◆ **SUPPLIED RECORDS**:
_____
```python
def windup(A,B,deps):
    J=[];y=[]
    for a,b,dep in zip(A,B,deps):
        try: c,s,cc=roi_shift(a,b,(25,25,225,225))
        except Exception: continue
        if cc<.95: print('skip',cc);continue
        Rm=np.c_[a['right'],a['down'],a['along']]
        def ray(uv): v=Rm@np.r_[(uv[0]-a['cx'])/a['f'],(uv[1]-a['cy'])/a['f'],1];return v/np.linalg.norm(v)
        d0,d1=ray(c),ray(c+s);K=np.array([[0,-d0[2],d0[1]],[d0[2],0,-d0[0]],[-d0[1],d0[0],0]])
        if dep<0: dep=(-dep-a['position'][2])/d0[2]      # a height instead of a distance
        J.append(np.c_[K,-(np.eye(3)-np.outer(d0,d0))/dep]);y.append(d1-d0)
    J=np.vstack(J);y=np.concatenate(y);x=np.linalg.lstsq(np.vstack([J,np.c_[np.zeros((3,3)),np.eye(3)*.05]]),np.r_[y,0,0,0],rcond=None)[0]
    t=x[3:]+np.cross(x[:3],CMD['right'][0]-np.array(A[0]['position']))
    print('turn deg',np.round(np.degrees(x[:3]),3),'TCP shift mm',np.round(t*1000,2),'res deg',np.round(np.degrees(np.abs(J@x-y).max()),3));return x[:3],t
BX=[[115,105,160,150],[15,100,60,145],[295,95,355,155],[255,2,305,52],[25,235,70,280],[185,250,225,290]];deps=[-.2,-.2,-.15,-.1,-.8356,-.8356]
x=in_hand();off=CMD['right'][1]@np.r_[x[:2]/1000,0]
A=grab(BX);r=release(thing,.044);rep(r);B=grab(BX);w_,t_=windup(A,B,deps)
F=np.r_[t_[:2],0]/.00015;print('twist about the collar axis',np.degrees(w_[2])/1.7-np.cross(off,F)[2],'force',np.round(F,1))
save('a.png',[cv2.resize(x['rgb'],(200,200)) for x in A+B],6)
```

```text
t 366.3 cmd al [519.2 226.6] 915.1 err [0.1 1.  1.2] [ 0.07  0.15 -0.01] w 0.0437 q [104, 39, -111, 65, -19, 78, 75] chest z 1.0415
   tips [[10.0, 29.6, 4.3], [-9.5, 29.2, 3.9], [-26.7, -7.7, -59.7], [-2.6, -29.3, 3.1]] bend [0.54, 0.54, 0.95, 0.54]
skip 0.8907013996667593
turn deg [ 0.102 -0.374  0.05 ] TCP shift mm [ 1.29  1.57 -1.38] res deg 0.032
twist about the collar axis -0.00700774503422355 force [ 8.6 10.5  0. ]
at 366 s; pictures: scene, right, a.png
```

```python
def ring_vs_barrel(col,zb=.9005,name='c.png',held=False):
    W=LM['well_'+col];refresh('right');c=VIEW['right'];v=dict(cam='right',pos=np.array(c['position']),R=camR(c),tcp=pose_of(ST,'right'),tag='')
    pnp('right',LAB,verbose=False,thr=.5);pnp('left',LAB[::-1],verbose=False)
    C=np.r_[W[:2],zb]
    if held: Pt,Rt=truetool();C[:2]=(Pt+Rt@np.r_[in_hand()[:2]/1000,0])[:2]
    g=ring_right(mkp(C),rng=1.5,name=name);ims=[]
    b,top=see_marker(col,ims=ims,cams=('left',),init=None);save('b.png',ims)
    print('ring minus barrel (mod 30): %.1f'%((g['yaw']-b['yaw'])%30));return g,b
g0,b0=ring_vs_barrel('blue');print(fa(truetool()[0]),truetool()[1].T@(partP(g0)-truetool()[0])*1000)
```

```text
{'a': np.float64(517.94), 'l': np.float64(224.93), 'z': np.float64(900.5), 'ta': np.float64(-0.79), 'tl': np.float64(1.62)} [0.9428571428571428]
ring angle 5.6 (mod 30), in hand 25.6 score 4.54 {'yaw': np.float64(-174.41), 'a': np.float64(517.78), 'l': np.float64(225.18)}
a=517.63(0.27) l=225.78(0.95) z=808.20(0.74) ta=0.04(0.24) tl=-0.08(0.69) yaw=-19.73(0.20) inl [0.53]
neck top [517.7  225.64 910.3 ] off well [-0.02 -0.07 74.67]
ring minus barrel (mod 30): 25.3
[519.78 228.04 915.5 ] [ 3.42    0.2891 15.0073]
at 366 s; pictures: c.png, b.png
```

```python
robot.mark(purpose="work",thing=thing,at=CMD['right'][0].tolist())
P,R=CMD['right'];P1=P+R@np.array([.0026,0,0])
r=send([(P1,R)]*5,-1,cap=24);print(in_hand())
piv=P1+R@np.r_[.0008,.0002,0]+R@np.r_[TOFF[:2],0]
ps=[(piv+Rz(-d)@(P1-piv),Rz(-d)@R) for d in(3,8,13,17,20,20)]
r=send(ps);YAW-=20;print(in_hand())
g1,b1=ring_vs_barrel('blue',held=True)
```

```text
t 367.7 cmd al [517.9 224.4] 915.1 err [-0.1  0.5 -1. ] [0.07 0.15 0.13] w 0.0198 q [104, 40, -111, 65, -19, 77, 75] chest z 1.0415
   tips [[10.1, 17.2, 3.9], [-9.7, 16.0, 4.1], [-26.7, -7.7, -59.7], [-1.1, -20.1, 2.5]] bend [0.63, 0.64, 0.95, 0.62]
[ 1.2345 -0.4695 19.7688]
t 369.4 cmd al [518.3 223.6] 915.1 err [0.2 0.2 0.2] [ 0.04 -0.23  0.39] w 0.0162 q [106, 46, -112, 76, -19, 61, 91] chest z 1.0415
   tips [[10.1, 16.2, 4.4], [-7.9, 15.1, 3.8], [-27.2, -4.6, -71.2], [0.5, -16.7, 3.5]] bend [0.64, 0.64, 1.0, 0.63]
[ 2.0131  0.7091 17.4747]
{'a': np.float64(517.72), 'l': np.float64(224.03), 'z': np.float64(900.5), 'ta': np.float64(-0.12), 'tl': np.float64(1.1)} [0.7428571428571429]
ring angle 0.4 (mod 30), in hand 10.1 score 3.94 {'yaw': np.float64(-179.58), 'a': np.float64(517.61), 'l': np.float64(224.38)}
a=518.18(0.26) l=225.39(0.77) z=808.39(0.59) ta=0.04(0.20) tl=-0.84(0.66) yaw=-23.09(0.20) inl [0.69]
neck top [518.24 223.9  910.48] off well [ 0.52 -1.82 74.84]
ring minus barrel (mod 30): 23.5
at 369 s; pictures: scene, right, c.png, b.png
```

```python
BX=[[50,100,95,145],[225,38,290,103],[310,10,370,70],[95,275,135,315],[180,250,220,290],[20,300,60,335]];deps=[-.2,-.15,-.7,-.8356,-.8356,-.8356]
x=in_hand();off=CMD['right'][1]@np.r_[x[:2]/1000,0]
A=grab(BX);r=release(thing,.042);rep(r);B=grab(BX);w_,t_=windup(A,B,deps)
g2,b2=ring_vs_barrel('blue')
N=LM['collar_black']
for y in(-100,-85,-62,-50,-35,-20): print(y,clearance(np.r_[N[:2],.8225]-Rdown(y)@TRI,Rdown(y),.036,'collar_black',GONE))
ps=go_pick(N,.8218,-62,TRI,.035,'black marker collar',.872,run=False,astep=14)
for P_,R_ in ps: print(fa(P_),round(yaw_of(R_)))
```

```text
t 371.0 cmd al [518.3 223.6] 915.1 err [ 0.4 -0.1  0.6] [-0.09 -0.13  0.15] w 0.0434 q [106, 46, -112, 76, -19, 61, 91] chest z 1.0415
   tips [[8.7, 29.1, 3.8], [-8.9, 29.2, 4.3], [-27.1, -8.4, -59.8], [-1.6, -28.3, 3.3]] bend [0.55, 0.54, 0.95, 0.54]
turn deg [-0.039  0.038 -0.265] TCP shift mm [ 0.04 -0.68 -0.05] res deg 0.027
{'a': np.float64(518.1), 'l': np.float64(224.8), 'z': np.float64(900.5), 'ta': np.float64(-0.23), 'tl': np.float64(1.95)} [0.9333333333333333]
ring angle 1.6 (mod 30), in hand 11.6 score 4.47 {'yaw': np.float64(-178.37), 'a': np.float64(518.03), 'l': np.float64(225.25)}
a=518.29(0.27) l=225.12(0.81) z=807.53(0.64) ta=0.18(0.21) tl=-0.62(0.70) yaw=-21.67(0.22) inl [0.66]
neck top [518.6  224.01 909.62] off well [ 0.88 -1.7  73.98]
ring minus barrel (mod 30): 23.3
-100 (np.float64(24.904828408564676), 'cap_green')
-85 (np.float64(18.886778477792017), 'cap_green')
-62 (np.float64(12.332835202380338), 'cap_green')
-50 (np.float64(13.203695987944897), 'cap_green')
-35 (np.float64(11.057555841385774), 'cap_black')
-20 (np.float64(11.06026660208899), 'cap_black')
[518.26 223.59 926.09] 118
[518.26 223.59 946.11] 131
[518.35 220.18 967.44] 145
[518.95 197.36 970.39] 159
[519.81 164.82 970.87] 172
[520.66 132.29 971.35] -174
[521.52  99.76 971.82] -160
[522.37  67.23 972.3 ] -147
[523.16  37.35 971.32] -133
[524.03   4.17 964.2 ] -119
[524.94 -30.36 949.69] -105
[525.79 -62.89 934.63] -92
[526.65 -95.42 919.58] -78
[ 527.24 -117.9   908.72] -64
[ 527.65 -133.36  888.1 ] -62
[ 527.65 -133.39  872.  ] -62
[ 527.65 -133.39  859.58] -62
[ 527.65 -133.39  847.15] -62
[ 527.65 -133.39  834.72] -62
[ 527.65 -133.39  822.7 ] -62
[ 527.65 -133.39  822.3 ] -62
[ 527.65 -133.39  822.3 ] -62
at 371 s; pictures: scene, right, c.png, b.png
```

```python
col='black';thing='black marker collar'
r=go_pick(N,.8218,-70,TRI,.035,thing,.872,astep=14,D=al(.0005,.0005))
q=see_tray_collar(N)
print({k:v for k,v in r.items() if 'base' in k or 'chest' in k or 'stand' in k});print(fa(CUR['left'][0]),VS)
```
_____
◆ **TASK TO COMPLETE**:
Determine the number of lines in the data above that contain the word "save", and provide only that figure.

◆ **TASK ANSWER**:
2